The purchase of strange birds must be carefully guarded, none being taken that show weeping eyes, nasal discharge, labored or wheezing breathing, and all new birds should be placed by themselves in quarantine for ten to fifteen days. Finally a thorough disinfection of the place where the sick have been is of first importance. Thorough cleaning of the poultry house, followed by a coat of white-wash, every gallon of which contains four ounces of chloride of lime, or one drachm of mercuric chloride will usually prove effective. The poultry runs should be liberally sprinkled with a solution of sulphuric or hydrochloric acid, one part to 1000. The same may be used on the building, which may further be fumigated by burning sulphur.

Poultry shows should be kept under the most rigorous sanitary supervision.

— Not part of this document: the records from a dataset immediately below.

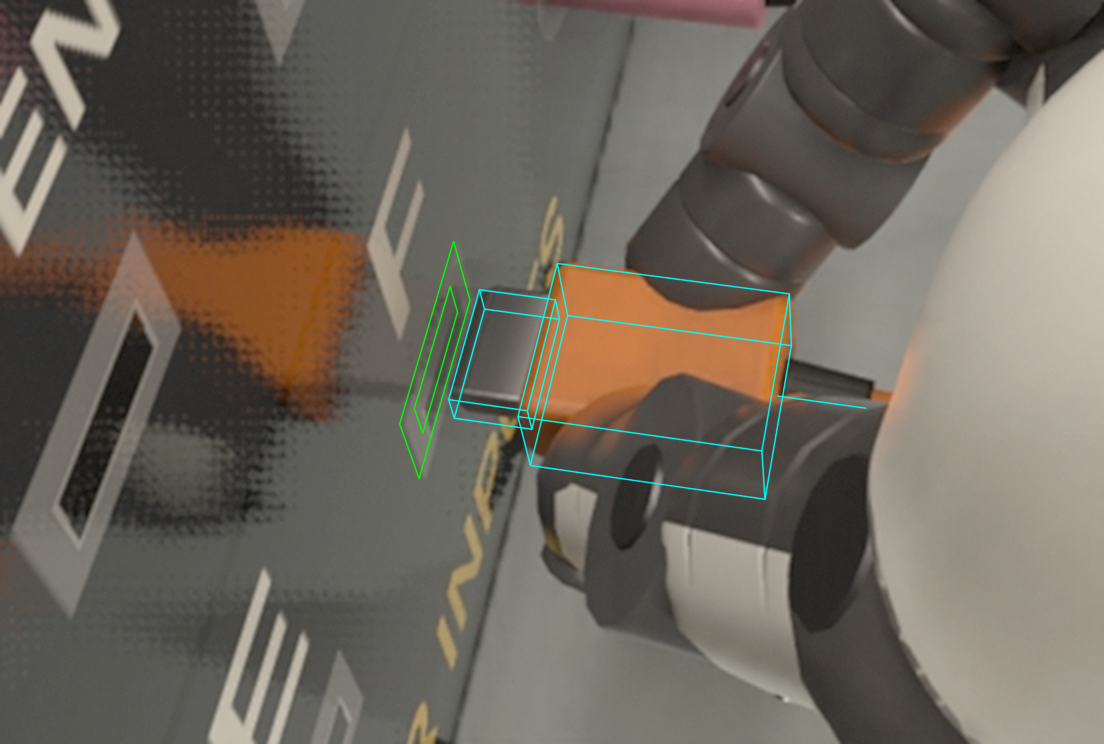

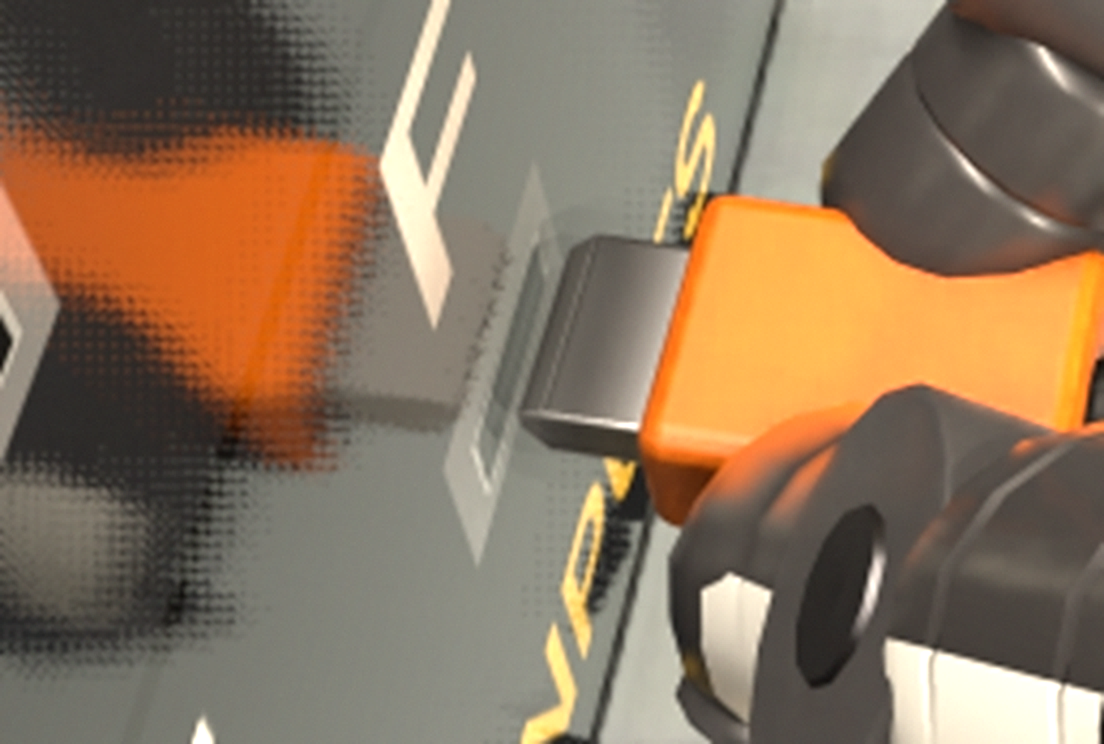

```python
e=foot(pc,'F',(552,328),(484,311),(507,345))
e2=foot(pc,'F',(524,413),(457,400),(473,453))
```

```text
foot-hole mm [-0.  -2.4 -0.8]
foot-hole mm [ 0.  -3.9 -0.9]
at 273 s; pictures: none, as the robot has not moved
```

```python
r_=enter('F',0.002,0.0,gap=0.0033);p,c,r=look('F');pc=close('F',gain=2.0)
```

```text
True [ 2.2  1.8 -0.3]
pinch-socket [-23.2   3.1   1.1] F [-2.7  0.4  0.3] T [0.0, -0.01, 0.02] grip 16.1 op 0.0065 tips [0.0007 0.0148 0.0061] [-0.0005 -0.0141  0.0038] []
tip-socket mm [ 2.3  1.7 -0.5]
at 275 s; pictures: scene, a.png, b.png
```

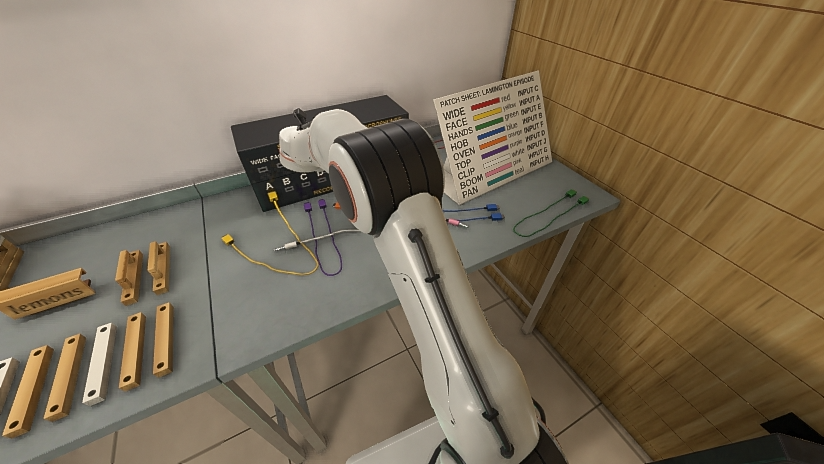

Curative treatment is only profitable in the case of specially valuable birds, and even then only, as a rule, when the disease is confined to the nose, mouth, larynx and pharynx. The affected parts may be brushed with a solution of chloride of iron (1 dr. of the tincture to 1 oz. water), nitrate of silver (2 grs. to 1 oz. water), sulphide of calcium (½ dr. to 1 oz. water), tannin (10 grs. to 1 oz.). Tincture of iodine may be applied direct, or a solution of carbolic acid or of creosote or creolin (1 part to 50) will often succeed. Thomassen recommends the removal of the false membranes and the application of boric acid followed by dry sulphur. Benoist says the majority recover when made to inhale the fumes of oil of turpentine evaporated at a gentle heat twice a day.

As internal medication, or to correct the intestinal affection, sulphate of iron may be dissolved in the drinking water, or salicylic acid may be given in pill form with molasses.